Not much has happened since last week in terms of getting rid of things. In fact, I bought stuff! Well, it was dish detergent and tissues, two things we are out of, but still. It seems so easy on paper to get rid of most of your stuff, but in practice the brain comes up with all these excuses to try to hang on to it. I hadn’t realized when I began quite how hard my brain would fight to hang on to its old patterns.
For instance “well I can’t get rid of that because my kids (that aren’t born yet) might want to play with it!” Leaving aside for a minute the simple truth that whatever electronic device I am thinking of (in this case my Wii) will be obsolete in a few years, doesn’t that sort of defeat the purpose of a minimalist lifestyle? “Well kids, I want to live with only the right number of things, but you should have all the junk that you want.” Um . . . no. That’s not what I’m aiming for.
I have had a note of success though! I am selling shoes. Yes, it’s a stereotype that women collect shoes, but I truly do.

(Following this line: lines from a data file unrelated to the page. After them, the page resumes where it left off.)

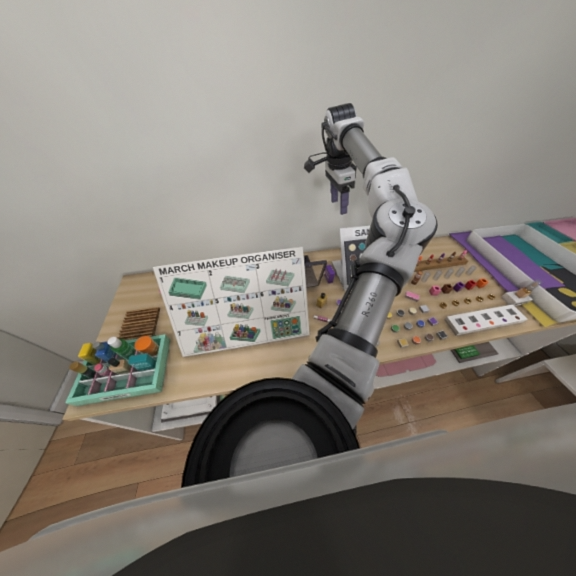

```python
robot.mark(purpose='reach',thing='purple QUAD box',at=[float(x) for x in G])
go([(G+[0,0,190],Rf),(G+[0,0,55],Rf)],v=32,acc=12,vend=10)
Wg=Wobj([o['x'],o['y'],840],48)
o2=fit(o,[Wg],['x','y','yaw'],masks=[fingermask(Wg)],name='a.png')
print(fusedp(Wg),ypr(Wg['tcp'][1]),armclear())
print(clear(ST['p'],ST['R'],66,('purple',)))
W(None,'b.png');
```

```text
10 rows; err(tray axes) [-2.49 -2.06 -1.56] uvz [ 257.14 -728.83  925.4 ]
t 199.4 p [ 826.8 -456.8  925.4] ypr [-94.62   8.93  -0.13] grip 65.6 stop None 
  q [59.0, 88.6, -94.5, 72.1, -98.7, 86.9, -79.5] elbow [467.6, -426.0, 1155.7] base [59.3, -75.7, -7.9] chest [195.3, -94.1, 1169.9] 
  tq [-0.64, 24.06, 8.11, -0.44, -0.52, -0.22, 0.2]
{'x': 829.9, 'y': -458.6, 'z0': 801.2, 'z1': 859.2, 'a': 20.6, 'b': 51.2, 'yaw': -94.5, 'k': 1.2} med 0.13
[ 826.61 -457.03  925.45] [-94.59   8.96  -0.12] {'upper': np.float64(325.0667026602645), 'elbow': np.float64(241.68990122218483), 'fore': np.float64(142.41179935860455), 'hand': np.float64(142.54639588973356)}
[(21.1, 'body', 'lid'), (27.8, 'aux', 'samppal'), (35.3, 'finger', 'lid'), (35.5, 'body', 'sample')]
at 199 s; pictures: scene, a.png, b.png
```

I have bought 7 pairs of new shoes just this Spring. 7! So last week I sat down and asked myself which shoes I actually wear, and which shoes I would happy wearing every day. For work, that number came to four. Which is amazing considering that there are 11 pairs of shoes sitting under my desk at work right now. So I sent an e-mail to some friends who love shoes and are my size asking if they want to buy any of them (my older shoes I will give away, but I may as well get some money from a basically brand new pair of Jimmy Choos). Frankly, I’m excited to get rid of them. Every time I see those damn Jimmy Choos they remind me of all of the strings that are holding me down. All of the possessions and financial obligations that are keeping me from the freedom that I crave are represented by that one impulse buy at an outlet mall. It will feel good to have them safely on someone else’s feet.
What’s the biggest impulse purchase that you have made? How do you feel about it now?
*Incidentally, my friends were so damn excited when I bought those shoes. For weeks one of my friends who works with me at DJF would proudly show them off to anyone who came by. Even then it bothered me. Why on Earth should someone be proud of me because I spent money? What a symptom of what’s wrong with our culture.